Les banderoles et panneaux du rond-point sont régulièrement arrachés, lacérés, les gilets laissés sur le terre-plein central, saccagés. Aujourd’hui quand les panneaux et les banderoles durent plus de 24h, c’est une chance… Ils nous ont ainsi fait part des mésaventures suivantes : la récupération d’une statue en plâtre qui avait laissé de la poudre sur leur table (filmé en permanence par une caméra) leur a valu le passage des STUP avec chiens et contrôle musclé. Une banderole « Darmanin violeur » qui a tout de suite été détruite, leur a valu les jours suivants, la visite de la BAC, de la BRI et de plusieurs fourgons de police. Au regard de l’isolement du rond-point, de cette table en palette à la merci du froid et du vent, ces récits et bien d’autres, laissent transparaitre toute la disproportion dans les moyens déployés à leur encontre. 

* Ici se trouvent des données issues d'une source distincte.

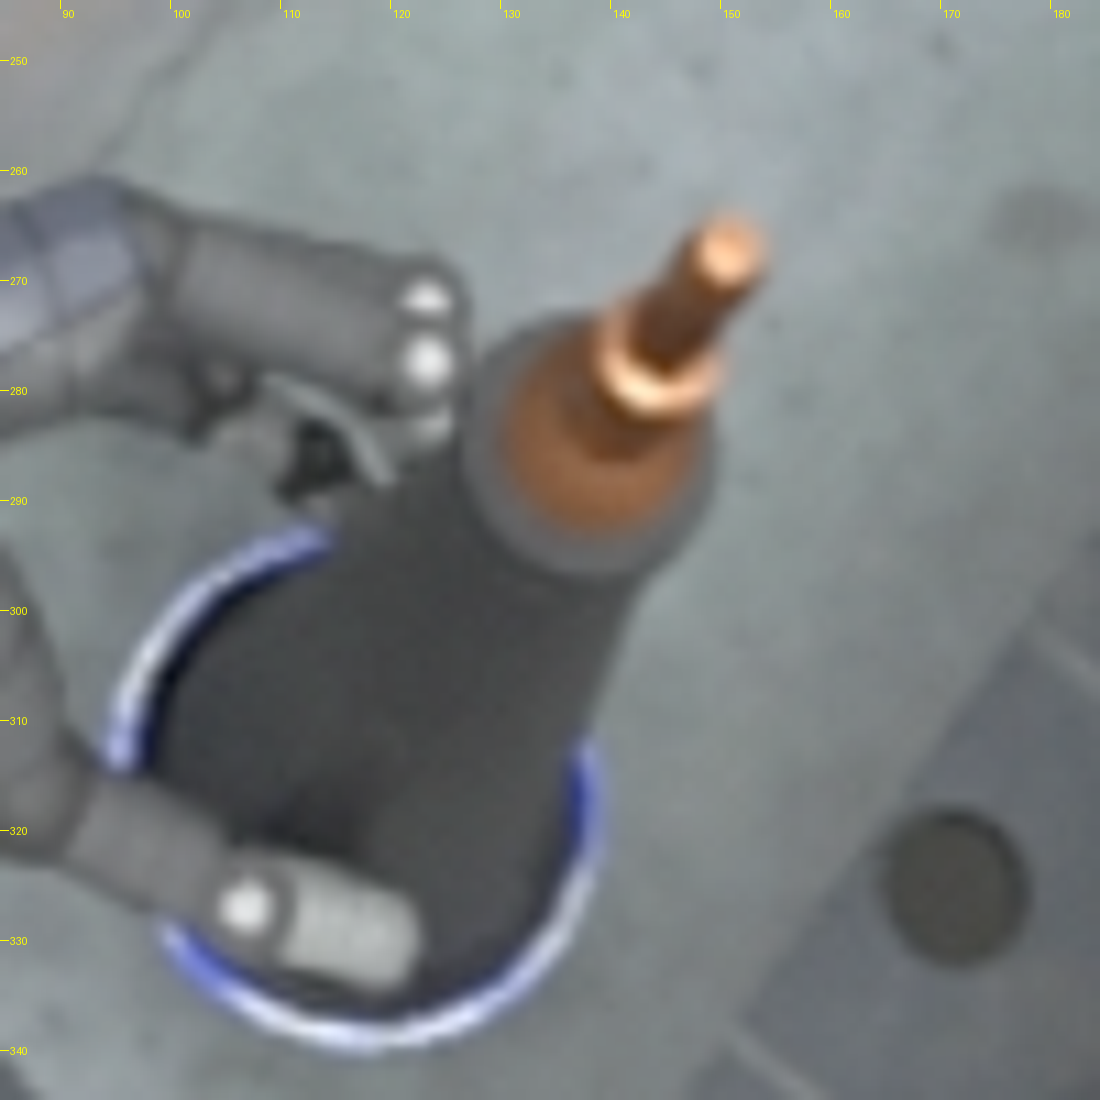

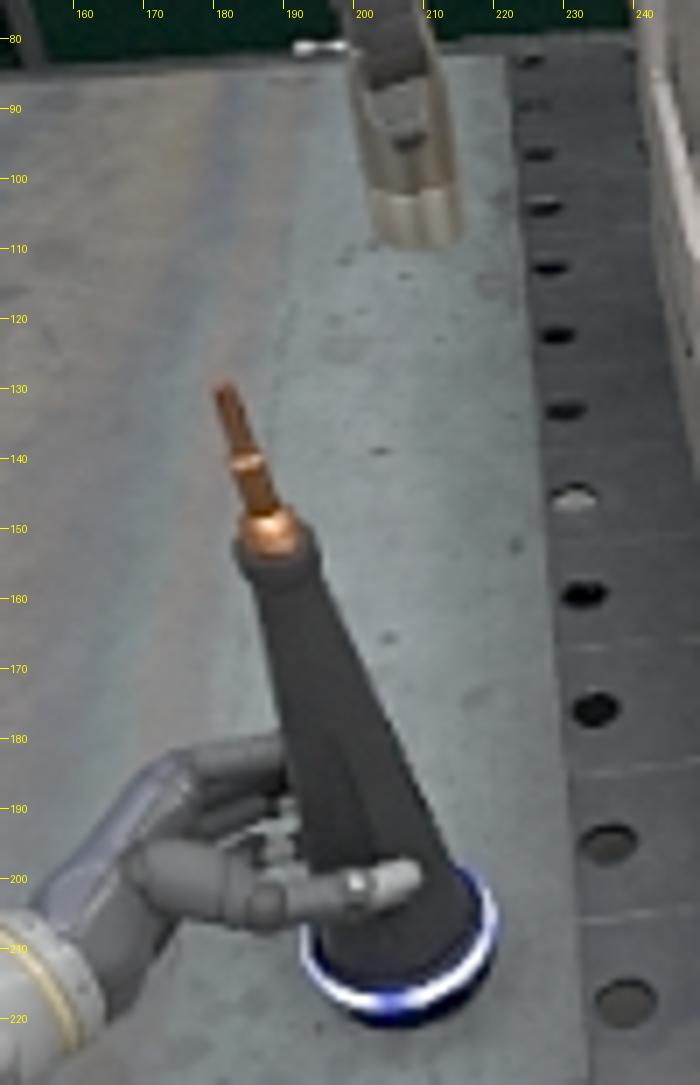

Malgré cela, la forme de désolation laissée par les destructions successives, le froid et la fatigue qui se lit sur les visages, ils sont toujours là. 

Leur détermination force le respect, et bien que la situation ait changé depuis les débuts du mouvement où certains membres des forces de l’ordre passaient prendre un café-croissant et mettaient un peu d’argent dans leur cagnotte, ils ne lâchent rien et sont toujours prêts à remettre de nouvelles banderoles ou à revisiter les panneaux publicitaires avec humour.

Discuter avec eux a été pour nous l’occasion de nous reconnecter aux valeurs essentielles de ce mouvement, la solidarité, l’écoute, la bienveillance et toute l’humanité qui donne sens à ces gilets.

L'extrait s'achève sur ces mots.